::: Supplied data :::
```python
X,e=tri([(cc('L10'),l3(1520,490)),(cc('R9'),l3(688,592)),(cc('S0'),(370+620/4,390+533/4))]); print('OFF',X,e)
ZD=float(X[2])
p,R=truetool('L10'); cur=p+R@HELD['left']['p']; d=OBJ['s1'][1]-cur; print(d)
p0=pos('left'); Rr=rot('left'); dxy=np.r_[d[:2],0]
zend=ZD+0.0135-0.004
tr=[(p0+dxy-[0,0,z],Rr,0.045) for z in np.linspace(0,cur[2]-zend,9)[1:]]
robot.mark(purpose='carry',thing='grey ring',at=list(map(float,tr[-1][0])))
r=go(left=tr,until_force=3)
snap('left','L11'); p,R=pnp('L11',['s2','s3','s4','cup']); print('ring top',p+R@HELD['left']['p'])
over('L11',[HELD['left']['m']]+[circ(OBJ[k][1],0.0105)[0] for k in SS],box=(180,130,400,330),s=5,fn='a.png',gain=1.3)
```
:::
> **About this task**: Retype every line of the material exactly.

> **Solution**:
```python
X,e=tri([(cc('L10'),l3(1520,490)),(cc('R9'),l3(688,592)),(cc('S0'),(370+620/4,390+533/4))]); print('OFF',X,e)
ZD=float(X[2])
p,R=truetool('L10'); cur=p+R@HELD['left']['p']; d=OBJ['s1'][1]-cur; print(d)
p0=pos('left'); Rr=rot('left'); dxy=np.r_[d[:2],0]
zend=ZD+0.0135-0.004
tr=[(p0+dxy-[0,0,z],Rr,0.045) for z in np.linspace(0,cur[2]-zend,9)[1:]]
robot.mark(purpose='carry',thing='grey ring',at=list(map(float,tr[-1][0])))
r=go(left=tr,until_force=3)
snap('left','L11'); p,R=pnp('L11',['s2','s3','s4','cup']); print('ring top',p+R@HELD['left']['p'])
over('L11',[HELD['left']['m']]+[circ(OBJ[k][1],0.0105)[0] for k in SS],box=(180,130,400,330),s=5,fn='a.png',gain=1.3)
```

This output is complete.